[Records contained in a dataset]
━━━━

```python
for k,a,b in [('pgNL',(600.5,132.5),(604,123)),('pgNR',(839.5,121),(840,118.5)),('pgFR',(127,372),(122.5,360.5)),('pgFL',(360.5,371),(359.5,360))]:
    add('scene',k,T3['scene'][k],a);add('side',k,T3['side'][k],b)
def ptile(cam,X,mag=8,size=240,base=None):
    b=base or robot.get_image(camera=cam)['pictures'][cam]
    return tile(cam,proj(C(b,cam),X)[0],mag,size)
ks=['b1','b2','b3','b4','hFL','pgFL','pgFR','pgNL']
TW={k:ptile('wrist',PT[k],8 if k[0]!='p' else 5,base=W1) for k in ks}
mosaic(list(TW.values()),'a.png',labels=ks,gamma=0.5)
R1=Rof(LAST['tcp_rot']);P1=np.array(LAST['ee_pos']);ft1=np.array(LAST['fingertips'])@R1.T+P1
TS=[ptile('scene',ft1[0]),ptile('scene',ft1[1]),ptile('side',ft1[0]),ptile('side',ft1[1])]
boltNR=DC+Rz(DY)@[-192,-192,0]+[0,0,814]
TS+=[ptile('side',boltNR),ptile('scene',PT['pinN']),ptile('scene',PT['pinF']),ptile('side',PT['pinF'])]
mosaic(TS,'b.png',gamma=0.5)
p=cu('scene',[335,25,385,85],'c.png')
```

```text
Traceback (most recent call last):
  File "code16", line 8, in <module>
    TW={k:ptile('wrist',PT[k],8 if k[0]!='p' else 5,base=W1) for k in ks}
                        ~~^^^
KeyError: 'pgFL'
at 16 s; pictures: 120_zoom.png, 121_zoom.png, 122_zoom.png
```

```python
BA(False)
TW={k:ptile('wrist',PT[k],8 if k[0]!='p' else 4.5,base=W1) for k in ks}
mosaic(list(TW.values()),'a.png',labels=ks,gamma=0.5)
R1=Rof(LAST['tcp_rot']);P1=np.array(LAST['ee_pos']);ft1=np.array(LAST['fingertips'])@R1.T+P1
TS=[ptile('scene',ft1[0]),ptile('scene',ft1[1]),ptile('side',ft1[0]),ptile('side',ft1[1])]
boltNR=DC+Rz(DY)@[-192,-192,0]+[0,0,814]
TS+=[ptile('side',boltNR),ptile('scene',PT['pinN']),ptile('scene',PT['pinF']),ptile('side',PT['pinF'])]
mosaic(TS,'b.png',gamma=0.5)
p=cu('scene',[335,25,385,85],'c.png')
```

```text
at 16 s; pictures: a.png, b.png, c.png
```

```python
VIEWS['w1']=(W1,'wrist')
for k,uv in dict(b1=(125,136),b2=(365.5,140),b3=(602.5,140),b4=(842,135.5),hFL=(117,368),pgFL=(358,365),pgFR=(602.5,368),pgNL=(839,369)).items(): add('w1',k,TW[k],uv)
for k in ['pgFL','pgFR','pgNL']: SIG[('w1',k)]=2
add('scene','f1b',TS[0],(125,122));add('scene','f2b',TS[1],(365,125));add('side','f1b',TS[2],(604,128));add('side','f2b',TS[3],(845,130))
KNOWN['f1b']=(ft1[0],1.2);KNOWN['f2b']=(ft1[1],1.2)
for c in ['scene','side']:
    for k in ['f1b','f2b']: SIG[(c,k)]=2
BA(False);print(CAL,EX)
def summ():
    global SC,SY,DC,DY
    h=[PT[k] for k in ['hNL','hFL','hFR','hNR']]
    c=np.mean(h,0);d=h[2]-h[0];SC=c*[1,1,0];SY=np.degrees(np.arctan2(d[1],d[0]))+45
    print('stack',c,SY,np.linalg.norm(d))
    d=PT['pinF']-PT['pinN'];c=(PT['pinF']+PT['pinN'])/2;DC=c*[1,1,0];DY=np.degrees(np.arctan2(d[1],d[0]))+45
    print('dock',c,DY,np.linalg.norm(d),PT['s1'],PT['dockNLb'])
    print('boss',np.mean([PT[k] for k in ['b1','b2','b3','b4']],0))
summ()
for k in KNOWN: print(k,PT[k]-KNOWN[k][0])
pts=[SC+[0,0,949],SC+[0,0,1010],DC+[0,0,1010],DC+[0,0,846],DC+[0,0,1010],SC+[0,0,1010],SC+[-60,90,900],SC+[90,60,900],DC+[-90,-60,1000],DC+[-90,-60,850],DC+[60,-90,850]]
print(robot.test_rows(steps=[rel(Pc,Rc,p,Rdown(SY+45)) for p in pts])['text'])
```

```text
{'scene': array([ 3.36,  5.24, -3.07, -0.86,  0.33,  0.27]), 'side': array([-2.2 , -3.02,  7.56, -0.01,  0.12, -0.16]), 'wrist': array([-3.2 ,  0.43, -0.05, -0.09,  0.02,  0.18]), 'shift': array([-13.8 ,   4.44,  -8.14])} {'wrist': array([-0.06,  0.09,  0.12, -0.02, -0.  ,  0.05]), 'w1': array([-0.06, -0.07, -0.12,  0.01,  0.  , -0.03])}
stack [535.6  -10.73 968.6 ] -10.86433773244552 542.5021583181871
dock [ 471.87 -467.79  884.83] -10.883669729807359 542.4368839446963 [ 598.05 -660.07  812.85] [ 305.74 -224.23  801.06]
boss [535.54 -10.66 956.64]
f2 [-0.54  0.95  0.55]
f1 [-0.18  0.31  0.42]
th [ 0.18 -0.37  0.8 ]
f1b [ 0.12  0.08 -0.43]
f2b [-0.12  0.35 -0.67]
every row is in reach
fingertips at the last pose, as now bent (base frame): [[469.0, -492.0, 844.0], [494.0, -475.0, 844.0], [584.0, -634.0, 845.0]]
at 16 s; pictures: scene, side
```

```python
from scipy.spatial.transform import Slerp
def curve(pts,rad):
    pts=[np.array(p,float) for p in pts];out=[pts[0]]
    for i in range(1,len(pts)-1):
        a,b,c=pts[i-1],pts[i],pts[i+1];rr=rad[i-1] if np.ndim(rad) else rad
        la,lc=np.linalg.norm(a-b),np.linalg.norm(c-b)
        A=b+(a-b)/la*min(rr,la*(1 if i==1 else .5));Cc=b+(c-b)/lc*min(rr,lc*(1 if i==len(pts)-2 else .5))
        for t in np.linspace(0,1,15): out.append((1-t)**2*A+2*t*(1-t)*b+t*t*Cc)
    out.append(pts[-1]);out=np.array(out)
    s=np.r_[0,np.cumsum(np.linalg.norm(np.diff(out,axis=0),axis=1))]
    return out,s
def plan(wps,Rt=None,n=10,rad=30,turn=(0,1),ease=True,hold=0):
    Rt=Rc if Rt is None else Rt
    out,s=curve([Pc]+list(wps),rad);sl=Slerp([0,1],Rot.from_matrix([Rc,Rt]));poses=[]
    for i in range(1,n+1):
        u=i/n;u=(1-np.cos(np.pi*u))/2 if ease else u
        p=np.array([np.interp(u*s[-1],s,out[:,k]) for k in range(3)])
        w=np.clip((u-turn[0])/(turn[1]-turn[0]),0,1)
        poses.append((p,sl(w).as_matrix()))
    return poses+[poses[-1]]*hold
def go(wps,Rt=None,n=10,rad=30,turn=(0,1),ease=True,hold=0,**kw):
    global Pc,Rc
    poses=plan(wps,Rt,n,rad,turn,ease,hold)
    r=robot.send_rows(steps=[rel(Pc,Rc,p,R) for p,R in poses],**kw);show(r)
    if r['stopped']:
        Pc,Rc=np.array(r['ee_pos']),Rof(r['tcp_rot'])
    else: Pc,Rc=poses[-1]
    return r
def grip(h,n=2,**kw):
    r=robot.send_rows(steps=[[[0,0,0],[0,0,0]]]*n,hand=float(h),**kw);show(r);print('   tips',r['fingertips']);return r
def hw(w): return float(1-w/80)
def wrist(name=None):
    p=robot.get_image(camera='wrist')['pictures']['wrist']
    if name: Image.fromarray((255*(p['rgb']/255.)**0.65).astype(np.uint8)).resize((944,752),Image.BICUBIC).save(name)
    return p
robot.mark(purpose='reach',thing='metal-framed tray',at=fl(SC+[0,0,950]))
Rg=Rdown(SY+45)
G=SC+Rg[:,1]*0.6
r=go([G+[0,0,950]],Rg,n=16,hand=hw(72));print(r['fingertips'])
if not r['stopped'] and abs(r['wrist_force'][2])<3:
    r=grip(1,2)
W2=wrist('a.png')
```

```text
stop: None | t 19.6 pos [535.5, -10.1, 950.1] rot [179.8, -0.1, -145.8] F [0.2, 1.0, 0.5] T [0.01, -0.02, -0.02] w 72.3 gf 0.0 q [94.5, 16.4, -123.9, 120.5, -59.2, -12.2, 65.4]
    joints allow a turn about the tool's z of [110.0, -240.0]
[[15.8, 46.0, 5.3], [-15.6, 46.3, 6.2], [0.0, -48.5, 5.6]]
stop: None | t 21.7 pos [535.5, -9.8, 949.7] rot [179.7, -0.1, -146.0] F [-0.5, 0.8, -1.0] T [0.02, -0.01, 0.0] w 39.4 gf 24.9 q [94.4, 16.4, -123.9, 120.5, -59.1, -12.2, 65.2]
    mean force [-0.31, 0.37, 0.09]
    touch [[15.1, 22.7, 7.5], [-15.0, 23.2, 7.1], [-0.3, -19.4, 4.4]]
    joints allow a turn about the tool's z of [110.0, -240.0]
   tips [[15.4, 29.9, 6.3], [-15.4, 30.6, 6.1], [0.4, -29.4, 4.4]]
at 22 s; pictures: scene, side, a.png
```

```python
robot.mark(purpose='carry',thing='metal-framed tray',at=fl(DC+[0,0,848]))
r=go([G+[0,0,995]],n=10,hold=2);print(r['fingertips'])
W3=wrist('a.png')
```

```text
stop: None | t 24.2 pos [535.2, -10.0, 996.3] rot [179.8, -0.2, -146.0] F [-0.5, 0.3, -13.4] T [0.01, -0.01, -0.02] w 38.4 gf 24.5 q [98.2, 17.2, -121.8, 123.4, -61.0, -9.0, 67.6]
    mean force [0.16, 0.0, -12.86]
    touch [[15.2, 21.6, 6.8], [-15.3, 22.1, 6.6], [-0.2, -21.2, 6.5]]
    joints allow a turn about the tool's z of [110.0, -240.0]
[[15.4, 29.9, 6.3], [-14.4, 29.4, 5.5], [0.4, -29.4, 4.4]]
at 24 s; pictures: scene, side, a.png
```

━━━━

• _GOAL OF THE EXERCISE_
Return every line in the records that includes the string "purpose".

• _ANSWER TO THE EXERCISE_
robot.mark(purpose='reach',thing='metal-framed tray',at=fl(SC+[0,0,950]))
robot.mark(purpose='carry',thing='metal-framed tray',at=fl(DC+[0,0,848]))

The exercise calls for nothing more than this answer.